For at least two centuries, people have speculated, debated and written their interpretations on the origin of images depicted in the Honiton town seal or crest. Views have often been repeated and both the details and the images have gradually changed over time.
The original seal was given to the town when William Pole was elected as Member of Parliament for Honiton in 1640. When Honiton became a Borough in 1846, the council modified the shape of the seal and changed the wording around the edge.
The earliest description of the seal was written in 1793 by John Feltham. He praised the beautiful scenery in the area and announced that the cheese was defective in Honiton.

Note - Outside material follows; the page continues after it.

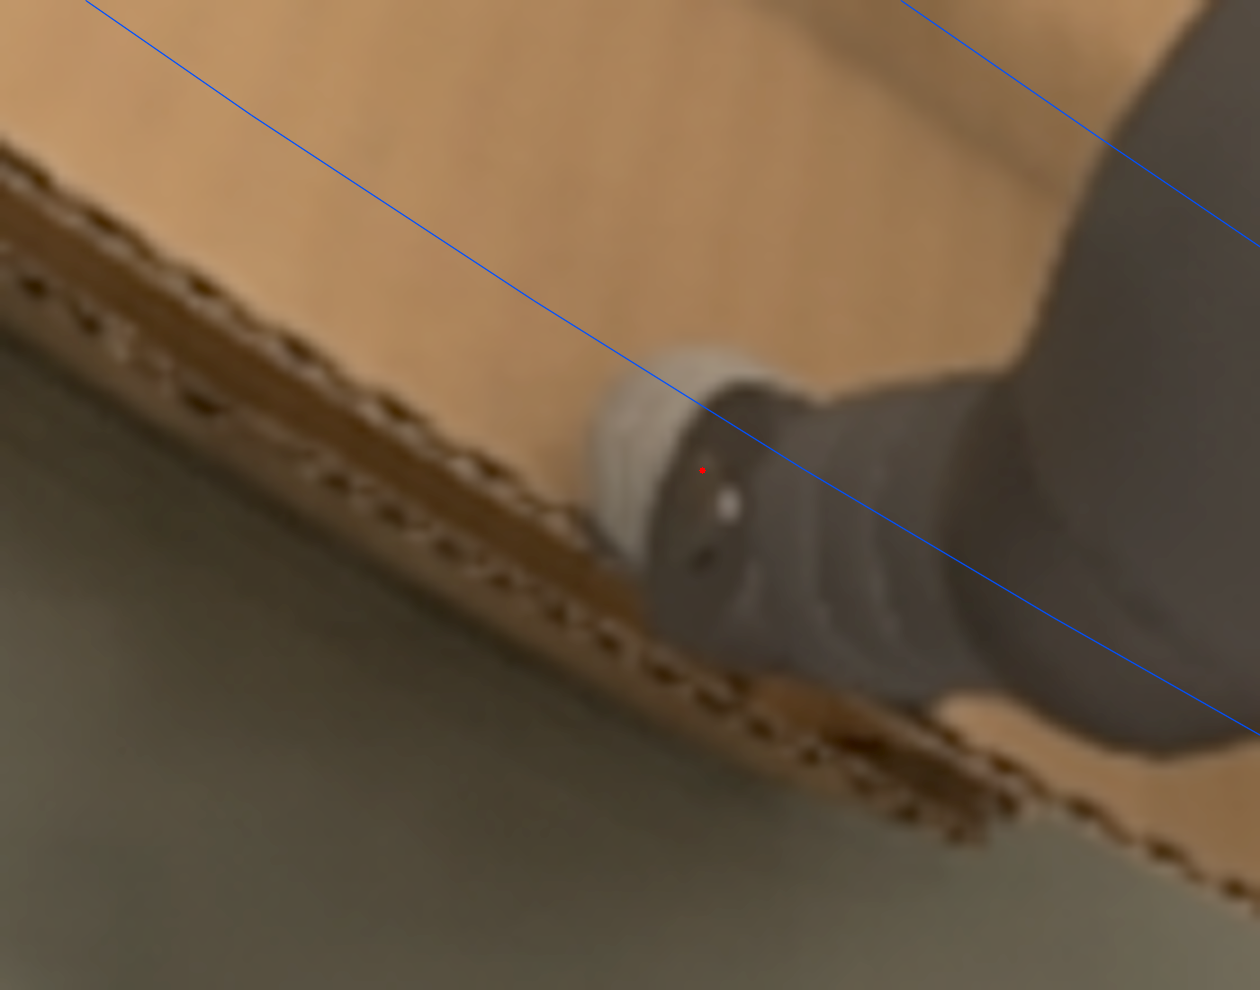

He told the legend of barren women praying at St Margaret’s Chapel and described the borough seal as a ‘pregnant female in devotion to an idol auspicious to parturient women, obstetric hand above, beneath a honeysuckle, the whole surrounded with beads’.
In 1840, G. Oliver wrote that it was a mermaid, with a young female, above them an enormous human hand, and below the mermaid a flower.

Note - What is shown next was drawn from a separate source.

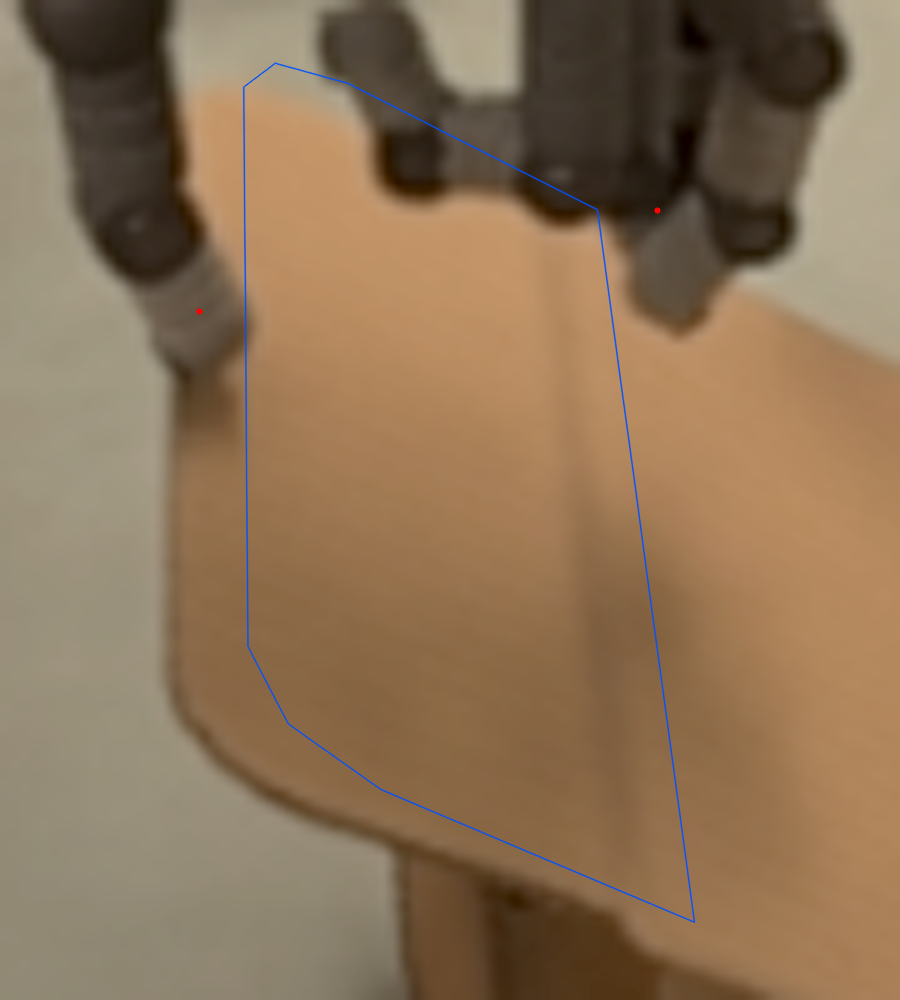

Farquharson repeated what Feltham had written and added ‘the plant which is without doubt, a honeysuckle in bloom’. Kelly’s directory in 1889 said the seal was a representation of Jesus being baptised by John the Baptist.
Comparing the similarity of the motifs with early Catholic symbolism and medieval paintings, the images are consistent with the most likely interpretation of the scene; it is a simplified depiction of the Annunciation when the Angel Gabriel informed Mary of Nazareth that she had been blessed by God and chosen to be the mother of the Messiah, with the hand of God above bestowing His blessing, and the flower is the Madonna lily.
Fast forward to the 1960s. Honiton's housing officer, Jim Kendall, painted the Honiton crest on the front door of the new council offices in Fairfield House. The Mayor asked him to make the woman about three months less pregnant, because it might embarrass the lady councillors.